Valentine inspected the dead Reaper. Propped up on its knees, it seemed to be howling at the waxing sun rising from the Santo Domingo mountains.
“Tell your great friend that he hit it square,” Monte-Cristi said. “A good shot, near enough the heart to kill it in a few seconds.”
“No, that was me. I barely stabbed it. The wood went in an inch or two at most, that thing has muscle like armor plating.”
Valentine thought back on those “few seconds,” which seemed to his pained remembrance to be hours at least, and looked into the empty yellow eyes of the Reaper. He tried to imagine what it would feel like, having the heart harden into a solid mass. Did the Kurian at the other end feel the pain, as well? He found himself hoping so, before shrinking back from the sadistic speculations.
The men would waste the whole morning admiring the dead Reaper if he didn't move them along.
“Post, let's tighten the column up in this mist. Ahn-Kha, you and your Grogs will get a break for a while. Take a place at the rear.”
As the various groups got themselves organized in four different tongues — counting Grog-speech as a language — Valentine retrieved his weapons and saddlebags. Monte-Cristi offered him his horse, but he declined. Penance for his foolishness would be being on foot for the rest of the long journey. A pair of Haitian pioneers retrieved the saddle and added it to the pack animals' burdens.
The Grogs looked at him, sniffing and pointing at the still-warm cadaver and muttering to each other. One licked its chops. Ahn-Kha growled something, and they turned abjectly away.
The Cat intervened: “Oh, belay that. They can dress and quarter it, as long as they do it quickly. But they have to share with any of the men who want a piece of horsemeat.”
 
Valentine squatted in the hills looking down at the armory, which in turn stood in the hills above the dilapidated town of San Juan. Behind him, the serration crowned by Pico Duarte purpled the dawn's horizon.
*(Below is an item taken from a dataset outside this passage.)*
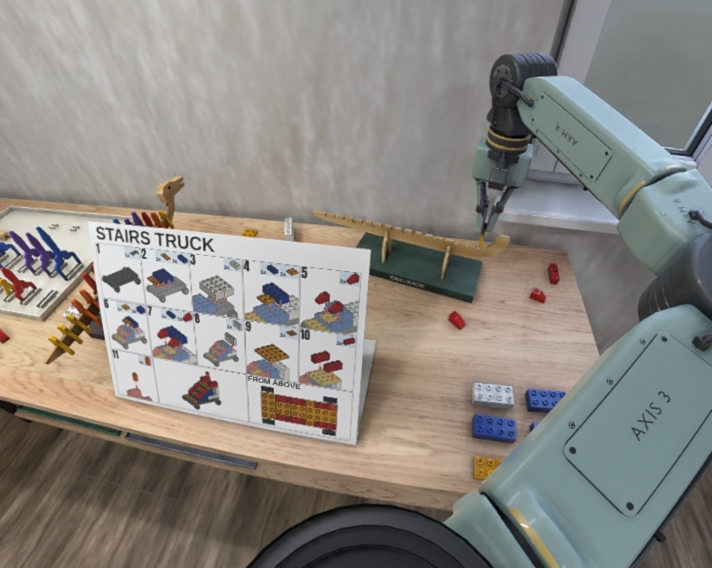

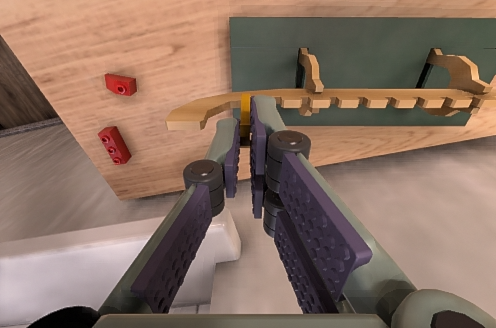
His column had covered close to fifty mountainous miles in three nights and two days, and had once again been reduced when he detached Post to cut the valley road leading northwest out of San Juan to the garrison on Haiti's border. What was left of his command was hardly larger than the garrison inside the armory, if Cercado's estimation was to be believed.
Their march had been uncontested, if not uneventful, as they descended from the high mountains, following paths staked out by Cercado and his family. Until they ran into a trio of Santo Domingan soldiers on patrol.
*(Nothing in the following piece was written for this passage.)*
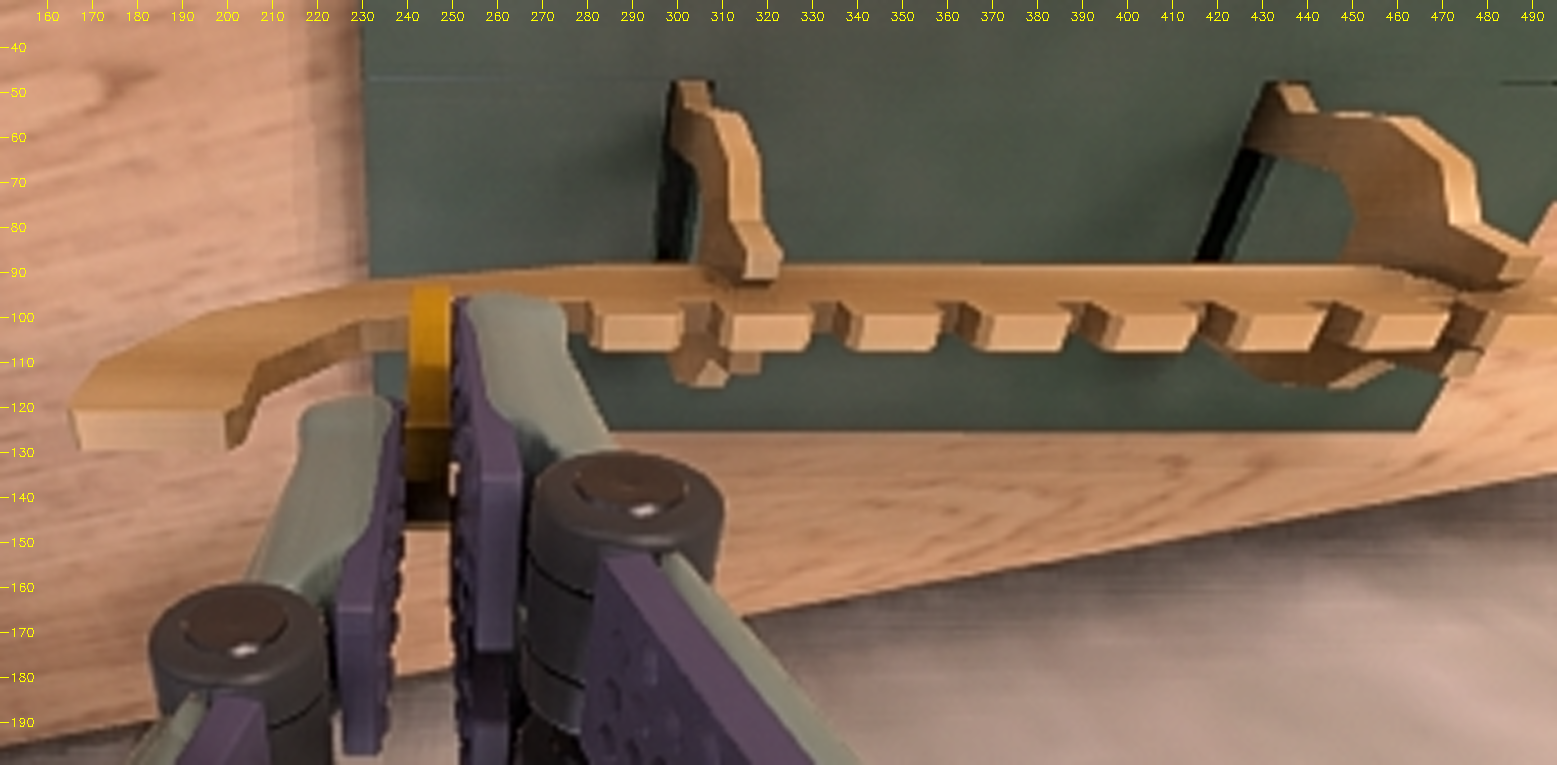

Monte-Cristi's horsemen had finally run the scouts to earth this morning, and the hunt ended tragically, with the shooting of all three scouts when they came to bay among some rocks. Valentine seethed at the loss of vital information even as he congratulated Monte-Cristi's men for their coup.
He examined the armory from higher ground. It was built more to withstand thievery than assault, though inside a perimeter fence of barbed wire the buildings were linked by a series of walls and wooden towers. The whole edifice had the slapped-together look endemic to the Kurian Zone.